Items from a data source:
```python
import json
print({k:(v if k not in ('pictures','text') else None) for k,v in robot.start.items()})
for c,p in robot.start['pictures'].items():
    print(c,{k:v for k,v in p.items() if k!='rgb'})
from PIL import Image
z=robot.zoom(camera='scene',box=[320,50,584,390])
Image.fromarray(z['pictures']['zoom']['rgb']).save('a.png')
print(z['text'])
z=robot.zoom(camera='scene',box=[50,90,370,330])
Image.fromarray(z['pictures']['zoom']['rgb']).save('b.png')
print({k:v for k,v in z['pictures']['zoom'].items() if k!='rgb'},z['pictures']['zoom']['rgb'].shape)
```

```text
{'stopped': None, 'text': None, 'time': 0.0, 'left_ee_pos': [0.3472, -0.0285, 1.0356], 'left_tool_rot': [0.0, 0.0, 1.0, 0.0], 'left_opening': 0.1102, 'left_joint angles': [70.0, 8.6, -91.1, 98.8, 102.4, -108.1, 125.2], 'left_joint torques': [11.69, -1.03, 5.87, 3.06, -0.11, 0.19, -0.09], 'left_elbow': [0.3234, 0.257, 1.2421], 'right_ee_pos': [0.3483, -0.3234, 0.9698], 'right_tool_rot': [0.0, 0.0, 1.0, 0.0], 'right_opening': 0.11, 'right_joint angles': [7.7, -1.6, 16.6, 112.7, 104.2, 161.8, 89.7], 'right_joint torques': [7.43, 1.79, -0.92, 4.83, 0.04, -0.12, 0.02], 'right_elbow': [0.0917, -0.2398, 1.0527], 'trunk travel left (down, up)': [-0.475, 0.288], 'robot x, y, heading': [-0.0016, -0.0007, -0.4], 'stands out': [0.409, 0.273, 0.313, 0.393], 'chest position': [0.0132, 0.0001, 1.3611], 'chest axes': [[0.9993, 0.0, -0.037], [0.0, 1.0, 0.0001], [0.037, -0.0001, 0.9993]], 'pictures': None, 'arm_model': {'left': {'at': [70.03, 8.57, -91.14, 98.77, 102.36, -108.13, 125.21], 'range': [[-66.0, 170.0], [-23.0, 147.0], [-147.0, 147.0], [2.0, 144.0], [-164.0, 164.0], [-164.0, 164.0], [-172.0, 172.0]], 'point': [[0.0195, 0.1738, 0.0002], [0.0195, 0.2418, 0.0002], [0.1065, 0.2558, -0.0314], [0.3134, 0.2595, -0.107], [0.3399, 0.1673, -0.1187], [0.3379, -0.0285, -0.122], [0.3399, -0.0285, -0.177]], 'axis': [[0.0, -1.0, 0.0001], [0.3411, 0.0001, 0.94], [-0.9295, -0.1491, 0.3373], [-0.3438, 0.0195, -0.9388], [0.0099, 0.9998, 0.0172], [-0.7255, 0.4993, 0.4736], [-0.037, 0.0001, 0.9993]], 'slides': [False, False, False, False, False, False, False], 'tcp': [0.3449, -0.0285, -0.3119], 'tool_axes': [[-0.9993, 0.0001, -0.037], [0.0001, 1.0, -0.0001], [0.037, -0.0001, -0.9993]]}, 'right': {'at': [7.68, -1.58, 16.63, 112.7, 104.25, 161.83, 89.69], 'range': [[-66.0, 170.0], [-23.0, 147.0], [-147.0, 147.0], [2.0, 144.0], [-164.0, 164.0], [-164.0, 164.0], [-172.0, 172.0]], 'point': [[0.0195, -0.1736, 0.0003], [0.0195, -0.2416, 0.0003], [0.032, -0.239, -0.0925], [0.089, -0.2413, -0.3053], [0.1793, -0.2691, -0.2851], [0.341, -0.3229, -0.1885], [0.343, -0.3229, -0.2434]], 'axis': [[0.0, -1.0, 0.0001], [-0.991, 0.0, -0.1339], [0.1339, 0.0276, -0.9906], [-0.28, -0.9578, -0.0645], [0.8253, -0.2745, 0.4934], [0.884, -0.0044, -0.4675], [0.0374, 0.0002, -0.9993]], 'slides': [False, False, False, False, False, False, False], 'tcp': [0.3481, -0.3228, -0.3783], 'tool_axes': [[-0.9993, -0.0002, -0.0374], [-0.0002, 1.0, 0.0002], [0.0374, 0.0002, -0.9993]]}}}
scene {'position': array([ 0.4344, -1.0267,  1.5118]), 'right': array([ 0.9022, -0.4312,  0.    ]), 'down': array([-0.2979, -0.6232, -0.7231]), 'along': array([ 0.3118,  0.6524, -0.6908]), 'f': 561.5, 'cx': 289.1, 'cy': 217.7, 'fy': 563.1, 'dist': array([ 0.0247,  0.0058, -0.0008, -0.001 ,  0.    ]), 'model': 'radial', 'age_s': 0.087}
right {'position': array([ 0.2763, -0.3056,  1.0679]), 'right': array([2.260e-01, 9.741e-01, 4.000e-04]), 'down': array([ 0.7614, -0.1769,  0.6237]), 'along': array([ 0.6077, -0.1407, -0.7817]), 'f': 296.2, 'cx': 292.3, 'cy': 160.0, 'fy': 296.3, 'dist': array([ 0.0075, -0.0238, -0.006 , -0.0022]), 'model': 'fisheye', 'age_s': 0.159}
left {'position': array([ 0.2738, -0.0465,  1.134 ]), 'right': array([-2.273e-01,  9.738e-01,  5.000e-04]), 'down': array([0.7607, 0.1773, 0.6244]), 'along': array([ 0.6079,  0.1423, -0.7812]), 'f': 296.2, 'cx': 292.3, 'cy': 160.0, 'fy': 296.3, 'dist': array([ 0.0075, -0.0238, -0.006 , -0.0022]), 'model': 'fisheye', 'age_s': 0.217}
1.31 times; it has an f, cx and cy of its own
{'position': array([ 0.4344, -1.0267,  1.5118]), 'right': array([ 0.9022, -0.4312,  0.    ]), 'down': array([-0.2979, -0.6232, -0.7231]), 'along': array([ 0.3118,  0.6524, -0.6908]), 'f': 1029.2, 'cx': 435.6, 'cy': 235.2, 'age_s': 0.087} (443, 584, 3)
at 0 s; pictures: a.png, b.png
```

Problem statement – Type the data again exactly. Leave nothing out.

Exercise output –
```python
import json
print({k:(v if k not in ('pictures','text') else None) for k,v in robot.start.items()})
for c,p in robot.start['pictures'].items():
    print(c,{k:v for k,v in p.items() if k!='rgb'})
from PIL import Image
z=robot.zoom(camera='scene',box=[320,50,584,390])
Image.fromarray(z['pictures']['zoom']['rgb']).save('a.png')
print(z['text'])
z=robot.zoom(camera='scene',box=[50,90,370,330])
Image.fromarray(z['pictures']['zoom']['rgb']).save('b.png')
print({k:v for k,v in z['pictures']['zoom'].items() if k!='rgb'},z['pictures']['zoom']['rgb'].shape)
```

```text
{'stopped': None, 'text': None, 'time': 0.0, 'left_ee_pos': [0.3472, -0.0285, 1.0356], 'left_tool_rot': [0.0, 0.0, 1.0, 0.0], 'left_opening': 0.1102, 'left_joint angles': [70.0, 8.6, -91.1, 98.8, 102.4, -108.1, 125.2], 'left_joint torques': [11.69, -1.03, 5.87, 3.06, -0.11, 0.19, -0.09], 'left_elbow': [0.3234, 0.257, 1.2421], 'right_ee_pos': [0.3483, -0.3234, 0.9698], 'right_tool_rot': [0.0, 0.0, 1.0, 0.0], 'right_opening': 0.11, 'right_joint angles': [7.7, -1.6, 16.6, 112.7, 104.2, 161.8, 89.7], 'right_joint torques': [7.43, 1.79, -0.92, 4.83, 0.04, -0.12, 0.02], 'right_elbow': [0.0917, -0.2398, 1.0527], 'trunk travel left (down, up)': [-0.475, 0.288], 'robot x, y, heading': [-0.0016, -0.0007, -0.4], 'stands out': [0.409, 0.273, 0.313, 0.393], 'chest position': [0.0132, 0.0001, 1.3611], 'chest axes': [[0.9993, 0.0, -0.037], [0.0, 1.0, 0.0001], [0.037, -0.0001, 0.9993]], 'pictures': None, 'arm_model': {'left': {'at': [70.03, 8.57, -91.14, 98.77, 102.36, -108.13, 125.21], 'range': [[-66.0, 170.0], [-23.0, 147.0], [-147.0, 147.0], [2.0, 144.0], [-164.0, 164.0], [-164.0, 164.0], [-172.0, 172.0]], 'point': [[0.0195, 0.1738, 0.0002], [0.0195, 0.2418, 0.0002], [0.1065, 0.2558, -0.0314], [0.3134, 0.2595, -0.107], [0.3399, 0.1673, -0.1187], [0.3379, -0.0285, -0.122], [0.3399, -0.0285, -0.177]], 'axis': [[0.0, -1.0, 0.0001], [0.3411, 0.0001, 0.94], [-0.9295, -0.1491, 0.3373], [-0.3438, 0.0195, -0.9388], [0.0099, 0.9998, 0.0172], [-0.7255, 0.4993, 0.4736], [-0.037, 0.0001, 0.9993]], 'slides': [False, False, False, False, False, False, False], 'tcp': [0.3449, -0.0285, -0.3119], 'tool_axes': [[-0.9993, 0.0001, -0.037], [0.0001, 1.0, -0.0001], [0.037, -0.0001, -0.9993]]}, 'right': {'at': [7.68, -1.58, 16.63, 112.7, 104.25, 161.83, 89.69], 'range': [[-66.0, 170.0], [-23.0, 147.0], [-147.0, 147.0], [2.0, 144.0], [-164.0, 164.0], [-164.0, 164.0], [-172.0, 172.0]], 'point': [[0.0195, -0.1736, 0.0003], [0.0195, -0.2416, 0.0003], [0.032, -0.239, -0.0925], [0.089, -0.2413, -0.3053], [0.1793, -0.2691, -0.2851], [0.341, -0.3229, -0.1885], [0.343, -0.3229, -0.2434]], 'axis': [[0.0, -1.0, 0.0001], [-0.991, 0.0, -0.1339], [0.1339, 0.0276, -0.9906], [-0.28, -0.9578, -0.0645], [0.8253, -0.2745, 0.4934], [0.884, -0.0044, -0.4675], [0.0374, 0.0002, -0.9993]], 'slides': [False, False, False, False, False, False, False], 'tcp': [0.3481, -0.3228, -0.3783], 'tool_axes': [[-0.9993, -0.0002, -0.0374], [-0.0002, 1.0, 0.0002], [0.0374, 0.0002, -0.9993]]}}}
scene {'position': array([ 0.4344, -1.0267,  1.5118]), 'right': array([ 0.9022, -0.4312,  0.    ]), 'down': array([-0.2979, -0.6232, -0.7231]), 'along': array([ 0.3118,  0.6524, -0.6908]), 'f': 561.5, 'cx': 289.1, 'cy': 217.7, 'fy': 563.1, 'dist': array([ 0.0247,  0.0058, -0.0008, -0.001 ,  0.    ]), 'model': 'radial', 'age_s': 0.087}
right {'position': array([ 0.2763, -0.3056,  1.0679]), 'right': array([2.260e-01, 9.741e-01, 4.000e-04]), 'down': array([ 0.7614, -0.1769,  0.6237]), 'along': array([ 0.6077, -0.1407, -0.7817]), 'f': 296.2, 'cx': 292.3, 'cy': 160.0, 'fy': 296.3, 'dist': array([ 0.0075, -0.0238, -0.006 , -0.0022]), 'model': 'fisheye', 'age_s': 0.159}
left {'position': array([ 0.2738, -0.0465,  1.134 ]), 'right': array([-2.273e-01,  9.738e-01,  5.000e-04]), 'down': array([0.7607, 0.1773, 0.6244]), 'along': array([ 0.6079,  0.1423, -0.7812]), 'f': 296.2, 'cx': 292.3, 'cy': 160.0, 'fy': 296.3, 'dist': array([ 0.0075, -0.0238, -0.006 , -0.0022]), 'model': 'fisheye', 'age_s': 0.217}
1.31 times; it has an f, cx and cy of its own
{'position': array([ 0.4344, -1.0267,  1.5118]), 'right': array([ 0.9022, -0.4312,  0.    ]), 'down': array([-0.2979, -0.6232, -0.7231]), 'along': array([ 0.3118,  0.6524, -0.6908]), 'f': 1029.2, 'cx': 435.6, 'cy': 235.2, 'age_s': 0.087} (443, 584, 3)
at 0 s; pictures: a.png, b.png
```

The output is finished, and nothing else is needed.